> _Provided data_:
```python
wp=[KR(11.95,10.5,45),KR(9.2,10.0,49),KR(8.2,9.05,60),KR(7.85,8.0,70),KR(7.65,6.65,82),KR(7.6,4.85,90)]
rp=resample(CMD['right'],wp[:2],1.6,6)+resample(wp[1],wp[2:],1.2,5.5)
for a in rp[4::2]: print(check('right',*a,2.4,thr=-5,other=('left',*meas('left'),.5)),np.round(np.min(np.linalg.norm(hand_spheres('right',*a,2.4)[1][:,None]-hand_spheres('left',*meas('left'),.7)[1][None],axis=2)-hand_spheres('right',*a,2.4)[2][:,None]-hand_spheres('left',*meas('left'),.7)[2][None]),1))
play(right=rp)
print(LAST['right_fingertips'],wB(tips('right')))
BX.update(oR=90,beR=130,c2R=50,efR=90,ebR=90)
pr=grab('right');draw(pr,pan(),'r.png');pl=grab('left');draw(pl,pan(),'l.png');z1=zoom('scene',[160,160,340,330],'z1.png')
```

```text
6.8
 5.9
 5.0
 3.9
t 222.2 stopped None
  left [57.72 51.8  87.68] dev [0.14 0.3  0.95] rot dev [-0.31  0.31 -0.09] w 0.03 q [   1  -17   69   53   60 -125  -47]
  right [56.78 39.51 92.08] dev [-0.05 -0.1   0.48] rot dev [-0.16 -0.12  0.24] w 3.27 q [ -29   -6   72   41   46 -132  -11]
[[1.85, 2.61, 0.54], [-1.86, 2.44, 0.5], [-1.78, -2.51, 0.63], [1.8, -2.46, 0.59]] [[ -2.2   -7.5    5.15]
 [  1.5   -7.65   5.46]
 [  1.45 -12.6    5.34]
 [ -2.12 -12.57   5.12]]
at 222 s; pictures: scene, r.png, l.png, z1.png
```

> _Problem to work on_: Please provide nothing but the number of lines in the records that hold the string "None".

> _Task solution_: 2